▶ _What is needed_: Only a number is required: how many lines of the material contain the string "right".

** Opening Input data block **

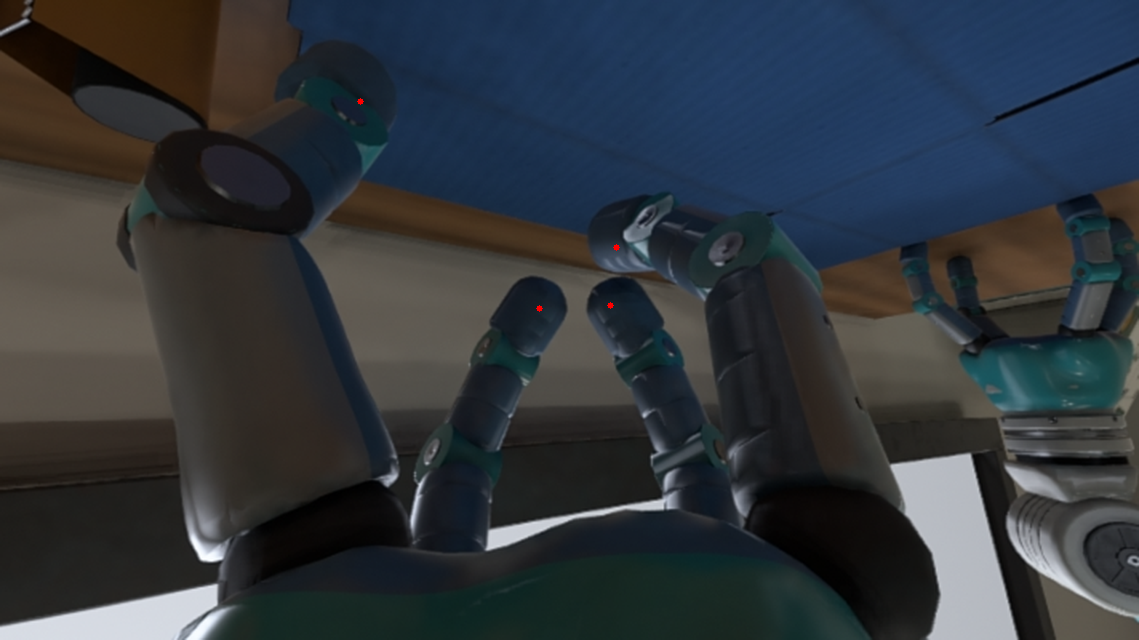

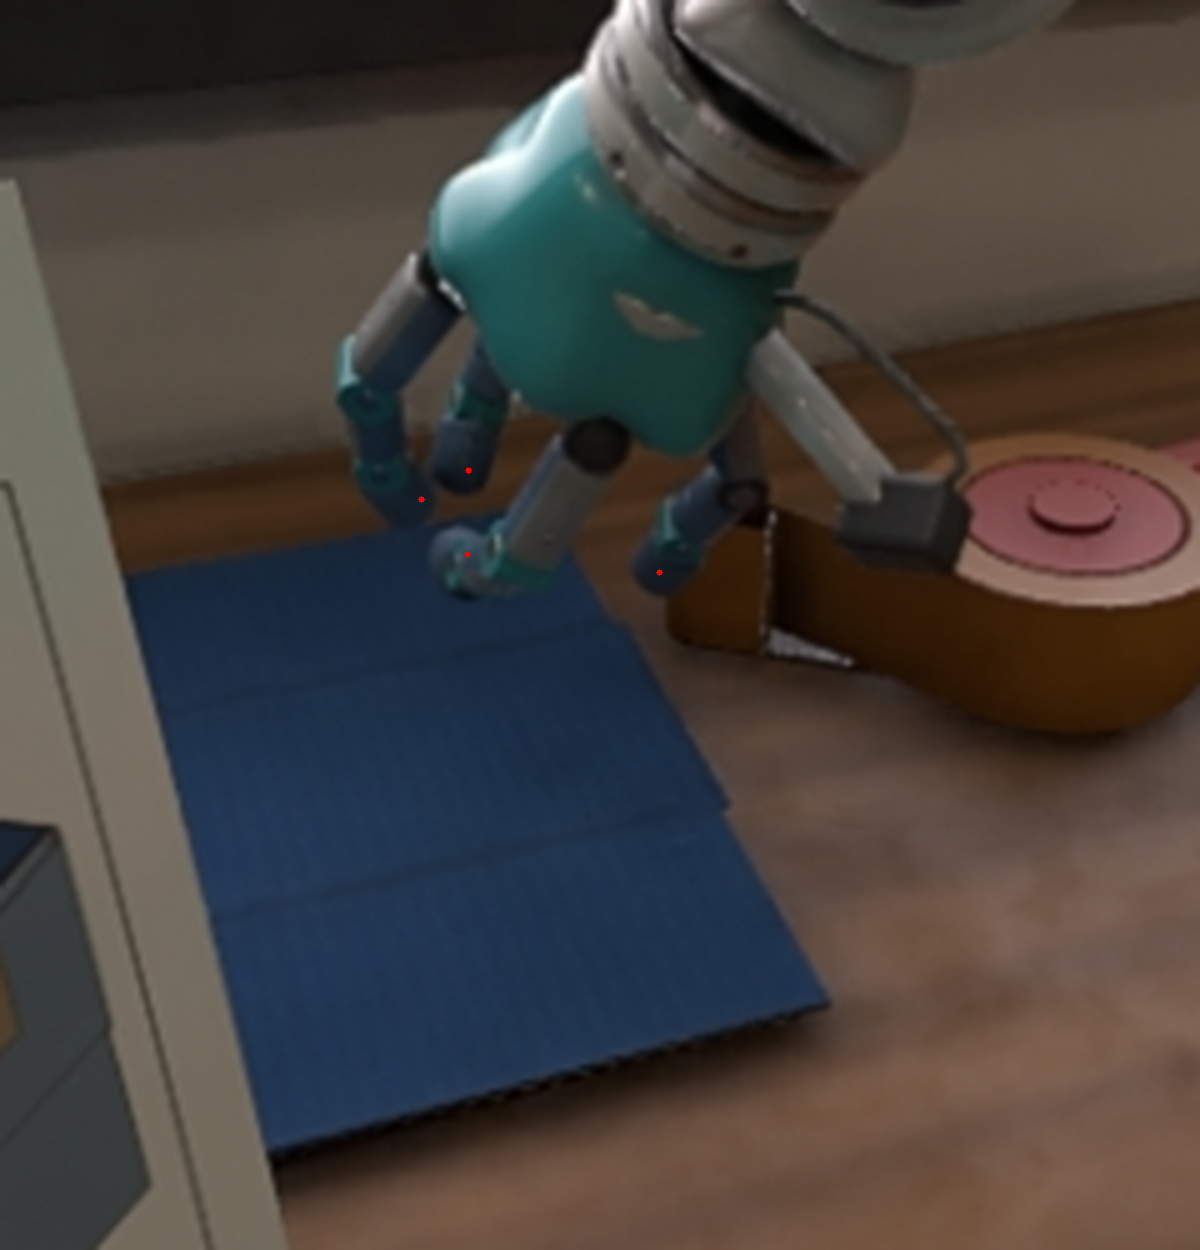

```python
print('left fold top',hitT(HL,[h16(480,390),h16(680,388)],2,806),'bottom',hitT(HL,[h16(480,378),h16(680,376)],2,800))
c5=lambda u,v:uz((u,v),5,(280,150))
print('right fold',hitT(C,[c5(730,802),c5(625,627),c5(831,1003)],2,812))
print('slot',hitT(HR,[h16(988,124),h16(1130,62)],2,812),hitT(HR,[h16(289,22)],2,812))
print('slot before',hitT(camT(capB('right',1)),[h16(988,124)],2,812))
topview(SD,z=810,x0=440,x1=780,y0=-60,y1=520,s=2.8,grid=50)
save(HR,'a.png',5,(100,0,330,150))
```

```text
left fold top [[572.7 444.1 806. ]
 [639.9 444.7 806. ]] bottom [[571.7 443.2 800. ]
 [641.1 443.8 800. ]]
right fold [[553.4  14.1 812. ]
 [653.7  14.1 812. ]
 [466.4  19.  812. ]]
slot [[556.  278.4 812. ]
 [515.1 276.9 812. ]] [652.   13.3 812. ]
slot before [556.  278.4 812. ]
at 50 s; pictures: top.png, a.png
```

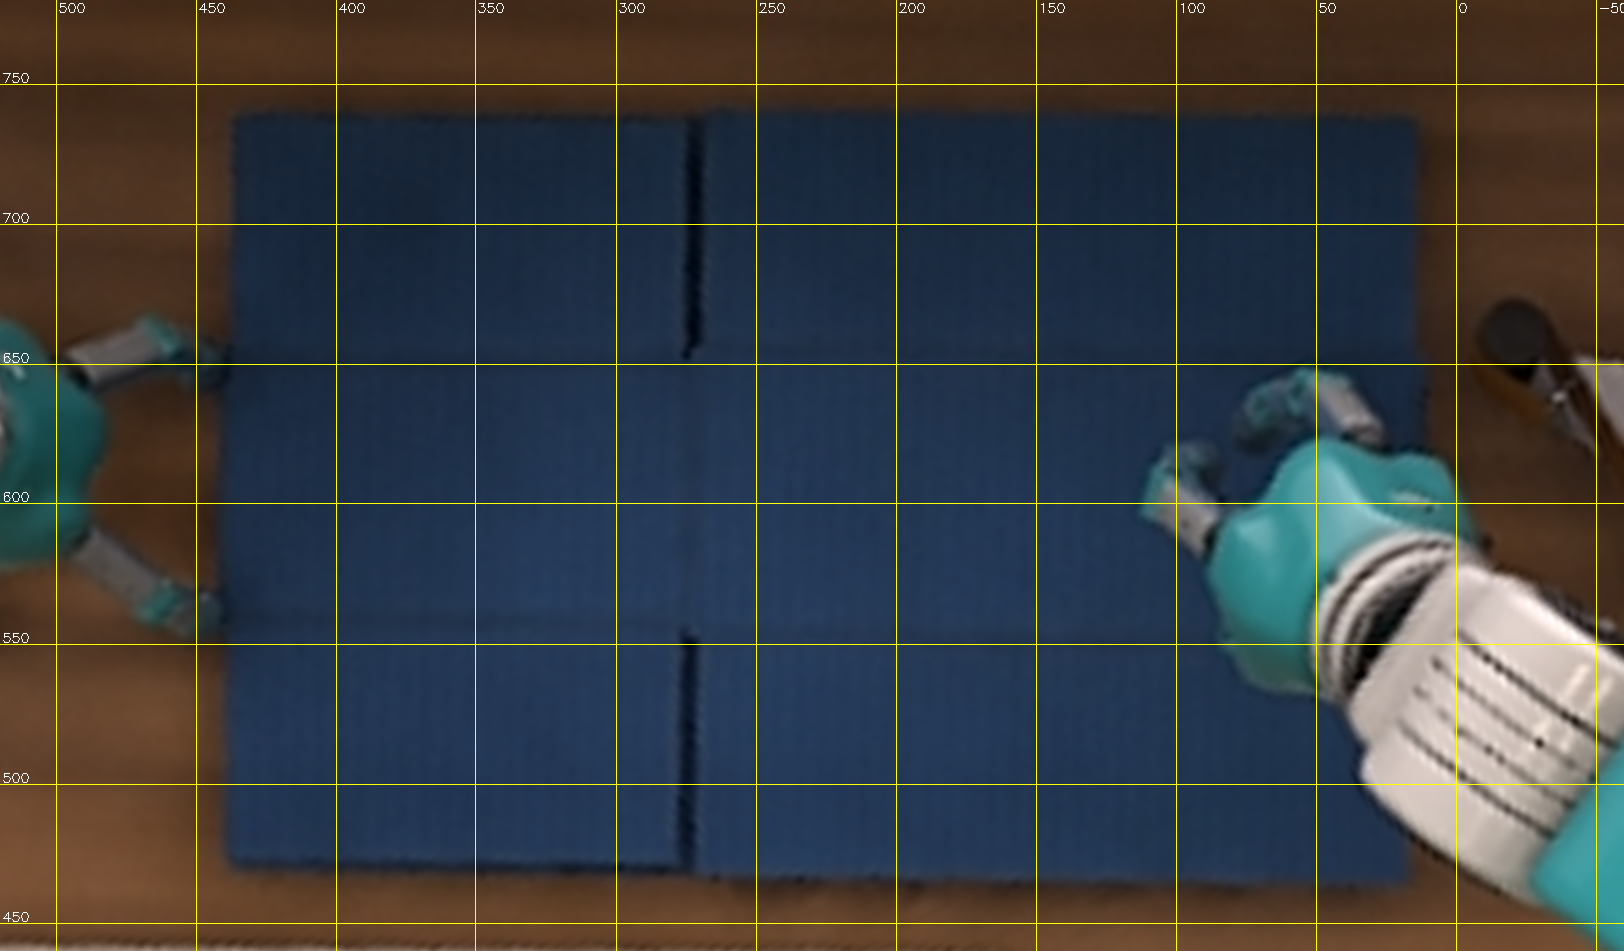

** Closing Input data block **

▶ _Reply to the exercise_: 3